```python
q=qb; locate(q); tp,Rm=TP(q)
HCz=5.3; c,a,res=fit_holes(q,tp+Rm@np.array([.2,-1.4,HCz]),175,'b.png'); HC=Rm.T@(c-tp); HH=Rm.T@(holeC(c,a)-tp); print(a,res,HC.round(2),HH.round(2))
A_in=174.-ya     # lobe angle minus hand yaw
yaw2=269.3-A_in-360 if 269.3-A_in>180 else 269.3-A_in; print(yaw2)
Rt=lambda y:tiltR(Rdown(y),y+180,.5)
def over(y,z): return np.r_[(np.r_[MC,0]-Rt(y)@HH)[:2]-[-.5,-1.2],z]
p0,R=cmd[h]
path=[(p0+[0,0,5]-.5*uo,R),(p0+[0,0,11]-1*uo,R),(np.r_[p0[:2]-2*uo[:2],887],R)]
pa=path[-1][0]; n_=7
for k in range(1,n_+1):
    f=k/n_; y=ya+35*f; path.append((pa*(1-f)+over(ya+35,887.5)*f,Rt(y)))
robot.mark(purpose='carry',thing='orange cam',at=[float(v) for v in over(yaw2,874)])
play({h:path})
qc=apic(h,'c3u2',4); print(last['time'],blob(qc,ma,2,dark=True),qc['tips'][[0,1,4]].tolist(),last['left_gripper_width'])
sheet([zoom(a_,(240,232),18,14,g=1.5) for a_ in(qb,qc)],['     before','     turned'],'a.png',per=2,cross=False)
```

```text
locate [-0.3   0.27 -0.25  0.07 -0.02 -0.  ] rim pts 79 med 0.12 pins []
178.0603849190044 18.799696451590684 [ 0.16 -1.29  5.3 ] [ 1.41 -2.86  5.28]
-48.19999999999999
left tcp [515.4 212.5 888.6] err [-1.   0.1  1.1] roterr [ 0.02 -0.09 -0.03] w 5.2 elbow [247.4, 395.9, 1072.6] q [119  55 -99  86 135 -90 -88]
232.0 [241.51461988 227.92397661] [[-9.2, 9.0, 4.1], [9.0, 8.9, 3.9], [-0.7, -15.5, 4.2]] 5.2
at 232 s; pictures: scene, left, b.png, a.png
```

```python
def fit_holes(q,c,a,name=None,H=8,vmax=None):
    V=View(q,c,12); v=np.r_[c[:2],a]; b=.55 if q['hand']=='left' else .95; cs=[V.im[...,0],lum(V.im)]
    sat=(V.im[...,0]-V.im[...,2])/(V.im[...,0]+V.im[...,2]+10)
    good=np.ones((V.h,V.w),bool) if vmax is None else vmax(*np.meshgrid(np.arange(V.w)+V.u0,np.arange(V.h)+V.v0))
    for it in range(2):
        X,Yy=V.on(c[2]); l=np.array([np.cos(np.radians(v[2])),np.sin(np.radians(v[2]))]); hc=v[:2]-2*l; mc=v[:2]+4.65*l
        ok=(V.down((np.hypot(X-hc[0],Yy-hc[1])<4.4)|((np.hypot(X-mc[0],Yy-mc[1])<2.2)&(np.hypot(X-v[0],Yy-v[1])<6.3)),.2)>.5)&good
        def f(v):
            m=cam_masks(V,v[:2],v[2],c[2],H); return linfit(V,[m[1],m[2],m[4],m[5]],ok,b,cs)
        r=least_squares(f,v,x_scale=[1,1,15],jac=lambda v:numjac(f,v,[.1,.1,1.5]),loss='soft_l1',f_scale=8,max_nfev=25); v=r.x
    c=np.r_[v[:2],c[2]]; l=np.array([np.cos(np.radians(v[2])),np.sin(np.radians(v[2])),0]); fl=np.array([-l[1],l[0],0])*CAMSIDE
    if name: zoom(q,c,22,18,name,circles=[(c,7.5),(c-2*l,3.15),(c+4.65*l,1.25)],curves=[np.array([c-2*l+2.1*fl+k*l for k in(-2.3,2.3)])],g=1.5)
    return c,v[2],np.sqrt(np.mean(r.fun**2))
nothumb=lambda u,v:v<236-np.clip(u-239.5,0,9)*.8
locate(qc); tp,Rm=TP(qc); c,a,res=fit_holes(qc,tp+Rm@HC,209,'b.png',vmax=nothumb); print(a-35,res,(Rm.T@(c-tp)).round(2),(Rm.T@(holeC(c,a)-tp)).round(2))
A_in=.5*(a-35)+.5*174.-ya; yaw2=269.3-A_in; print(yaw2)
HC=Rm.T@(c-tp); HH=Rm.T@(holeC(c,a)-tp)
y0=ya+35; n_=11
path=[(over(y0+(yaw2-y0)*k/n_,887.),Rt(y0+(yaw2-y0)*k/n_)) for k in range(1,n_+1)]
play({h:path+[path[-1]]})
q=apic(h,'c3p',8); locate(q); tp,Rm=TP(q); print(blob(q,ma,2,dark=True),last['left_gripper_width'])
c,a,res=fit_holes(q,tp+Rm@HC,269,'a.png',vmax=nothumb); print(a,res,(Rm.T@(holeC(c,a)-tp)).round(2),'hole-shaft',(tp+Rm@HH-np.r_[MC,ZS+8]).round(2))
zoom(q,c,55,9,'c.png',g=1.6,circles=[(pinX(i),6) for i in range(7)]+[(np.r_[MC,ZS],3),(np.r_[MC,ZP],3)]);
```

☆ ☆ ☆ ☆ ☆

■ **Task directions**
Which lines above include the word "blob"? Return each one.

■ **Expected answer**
qc=apic(h,'c3u2',4); print(last['time'],blob(qc,ma,2,dark=True),qc['tips'][[0,1,4]].tolist(),last['left_gripper_width'])
q=apic(h,'c3p',8); locate(q); tp,Rm=TP(q); print(blob(q,ma,2,dark=True),last['left_gripper_width'])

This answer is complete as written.